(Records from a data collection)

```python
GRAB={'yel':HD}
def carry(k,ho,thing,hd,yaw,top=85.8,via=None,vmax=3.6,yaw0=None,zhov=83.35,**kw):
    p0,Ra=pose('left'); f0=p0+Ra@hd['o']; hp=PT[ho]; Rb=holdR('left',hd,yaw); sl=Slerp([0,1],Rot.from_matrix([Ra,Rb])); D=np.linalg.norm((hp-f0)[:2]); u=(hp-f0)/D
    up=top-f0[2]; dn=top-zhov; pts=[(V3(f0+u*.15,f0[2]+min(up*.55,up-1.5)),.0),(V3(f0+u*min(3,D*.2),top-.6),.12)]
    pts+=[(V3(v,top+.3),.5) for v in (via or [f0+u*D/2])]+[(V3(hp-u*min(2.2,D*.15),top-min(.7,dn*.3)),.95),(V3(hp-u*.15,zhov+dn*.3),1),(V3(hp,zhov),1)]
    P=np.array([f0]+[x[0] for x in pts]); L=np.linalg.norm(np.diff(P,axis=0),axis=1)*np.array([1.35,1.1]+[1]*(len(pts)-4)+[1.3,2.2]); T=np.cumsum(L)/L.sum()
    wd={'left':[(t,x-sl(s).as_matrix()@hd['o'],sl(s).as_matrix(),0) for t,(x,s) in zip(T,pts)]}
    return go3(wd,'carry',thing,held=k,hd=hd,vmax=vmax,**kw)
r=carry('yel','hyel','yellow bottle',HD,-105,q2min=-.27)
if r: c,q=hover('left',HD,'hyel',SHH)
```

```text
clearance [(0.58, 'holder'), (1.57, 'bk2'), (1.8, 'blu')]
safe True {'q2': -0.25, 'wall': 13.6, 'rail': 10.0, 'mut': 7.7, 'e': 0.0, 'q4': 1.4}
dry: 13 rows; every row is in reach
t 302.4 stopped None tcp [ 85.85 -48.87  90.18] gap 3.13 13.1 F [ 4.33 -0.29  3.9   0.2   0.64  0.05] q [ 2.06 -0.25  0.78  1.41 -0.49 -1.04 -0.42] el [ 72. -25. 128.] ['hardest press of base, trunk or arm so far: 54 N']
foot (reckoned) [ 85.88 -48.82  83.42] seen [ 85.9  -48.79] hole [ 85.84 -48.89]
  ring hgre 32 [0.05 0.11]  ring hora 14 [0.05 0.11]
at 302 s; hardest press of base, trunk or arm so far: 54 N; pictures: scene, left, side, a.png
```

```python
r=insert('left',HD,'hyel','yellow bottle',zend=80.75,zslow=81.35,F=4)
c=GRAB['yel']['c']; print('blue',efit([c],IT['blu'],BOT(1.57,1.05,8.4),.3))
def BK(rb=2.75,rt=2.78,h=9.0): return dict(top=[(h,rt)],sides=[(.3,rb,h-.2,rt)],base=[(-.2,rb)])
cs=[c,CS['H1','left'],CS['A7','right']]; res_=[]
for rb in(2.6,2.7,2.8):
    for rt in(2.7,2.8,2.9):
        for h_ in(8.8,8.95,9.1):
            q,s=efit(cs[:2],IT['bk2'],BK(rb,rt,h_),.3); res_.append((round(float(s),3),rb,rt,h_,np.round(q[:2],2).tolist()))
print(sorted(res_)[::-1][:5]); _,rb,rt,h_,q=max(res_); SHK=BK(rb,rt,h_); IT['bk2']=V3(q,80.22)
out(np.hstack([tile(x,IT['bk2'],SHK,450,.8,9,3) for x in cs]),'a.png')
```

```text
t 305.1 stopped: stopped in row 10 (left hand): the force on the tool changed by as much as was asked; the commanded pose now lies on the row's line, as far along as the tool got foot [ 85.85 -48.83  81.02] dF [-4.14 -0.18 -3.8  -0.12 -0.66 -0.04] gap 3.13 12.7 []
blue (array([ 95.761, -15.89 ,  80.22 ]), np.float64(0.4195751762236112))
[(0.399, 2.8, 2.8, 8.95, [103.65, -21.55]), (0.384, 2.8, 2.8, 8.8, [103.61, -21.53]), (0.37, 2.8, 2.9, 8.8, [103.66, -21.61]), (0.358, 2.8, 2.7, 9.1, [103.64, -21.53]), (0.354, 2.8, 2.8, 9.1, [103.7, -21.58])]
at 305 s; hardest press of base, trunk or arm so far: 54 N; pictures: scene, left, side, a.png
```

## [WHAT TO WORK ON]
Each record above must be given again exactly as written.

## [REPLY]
```python
GRAB={'yel':HD}
def carry(k,ho,thing,hd,yaw,top=85.8,via=None,vmax=3.6,yaw0=None,zhov=83.35,**kw):
    p0,Ra=pose('left'); f0=p0+Ra@hd['o']; hp=PT[ho]; Rb=holdR('left',hd,yaw); sl=Slerp([0,1],Rot.from_matrix([Ra,Rb])); D=np.linalg.norm((hp-f0)[:2]); u=(hp-f0)/D
    up=top-f0[2]; dn=top-zhov; pts=[(V3(f0+u*.15,f0[2]+min(up*.55,up-1.5)),.0),(V3(f0+u*min(3,D*.2),top-.6),.12)]
    pts+=[(V3(v,top+.3),.5) for v in (via or [f0+u*D/2])]+[(V3(hp-u*min(2.2,D*.15),top-min(.7,dn*.3)),.95),(V3(hp-u*.15,zhov+dn*.3),1),(V3(hp,zhov),1)]
    P=np.array([f0]+[x[0] for x in pts]); L=np.linalg.norm(np.diff(P,axis=0),axis=1)*np.array([1.35,1.1]+[1]*(len(pts)-4)+[1.3,2.2]); T=np.cumsum(L)/L.sum()
    wd={'left':[(t,x-sl(s).as_matrix()@hd['o'],sl(s).as_matrix(),0) for t,(x,s) in zip(T,pts)]}
    return go3(wd,'carry',thing,held=k,hd=hd,vmax=vmax,**kw)
r=carry('yel','hyel','yellow bottle',HD,-105,q2min=-.27)
if r: c,q=hover('left',HD,'hyel',SHH)
```

```text
clearance [(0.58, 'holder'), (1.57, 'bk2'), (1.8, 'blu')]
safe True {'q2': -0.25, 'wall': 13.6, 'rail': 10.0, 'mut': 7.7, 'e': 0.0, 'q4': 1.4}
dry: 13 rows; every row is in reach
t 302.4 stopped None tcp [ 85.85 -48.87  90.18] gap 3.13 13.1 F [ 4.33 -0.29  3.9   0.2   0.64  0.05] q [ 2.06 -0.25  0.78  1.41 -0.49 -1.04 -0.42] el [ 72. -25. 128.] ['hardest press of base, trunk or arm so far: 54 N']
foot (reckoned) [ 85.88 -48.82  83.42] seen [ 85.9  -48.79] hole [ 85.84 -48.89]
  ring hgre 32 [0.05 0.11]  ring hora 14 [0.05 0.11]
at 302 s; hardest press of base, trunk or arm so far: 54 N; pictures: scene, left, side, a.png
```

```python
r=insert('left',HD,'hyel','yellow bottle',zend=80.75,zslow=81.35,F=4)
c=GRAB['yel']['c']; print('blue',efit([c],IT['blu'],BOT(1.57,1.05,8.4),.3))
def BK(rb=2.75,rt=2.78,h=9.0): return dict(top=[(h,rt)],sides=[(.3,rb,h-.2,rt)],base=[(-.2,rb)])
cs=[c,CS['H1','left'],CS['A7','right']]; res_=[]
for rb in(2.6,2.7,2.8):
    for rt in(2.7,2.8,2.9):
        for h_ in(8.8,8.95,9.1):
            q,s=efit(cs[:2],IT['bk2'],BK(rb,rt,h_),.3); res_.append((round(float(s),3),rb,rt,h_,np.round(q[:2],2).tolist()))
print(sorted(res_)[::-1][:5]); _,rb,rt,h_,q=max(res_); SHK=BK(rb,rt,h_); IT['bk2']=V3(q,80.22)
out(np.hstack([tile(x,IT['bk2'],SHK,450,.8,9,3) for x in cs]),'a.png')
```

```text
t 305.1 stopped: stopped in row 10 (left hand): the force on the tool changed by as much as was asked; the commanded pose now lies on the row's line, as far along as the tool got foot [ 85.85 -48.83  81.02] dF [-4.14 -0.18 -3.8  -0.12 -0.66 -0.04] gap 3.13 12.7 []
blue (array([ 95.761, -15.89 ,  80.22 ]), np.float64(0.4195751762236112))
[(0.399, 2.8, 2.8, 8.95, [103.65, -21.55]), (0.384, 2.8, 2.8, 8.8, [103.61, -21.53]), (0.37, 2.8, 2.9, 8.8, [103.66, -21.61]), (0.358, 2.8, 2.7, 9.1, [103.64, -21.53]), (0.354, 2.8, 2.8, 9.1, [103.7, -21.58])]
at 305 s; hardest press of base, trunk or arm so far: 54 N; pictures: scene, left, side, a.png
```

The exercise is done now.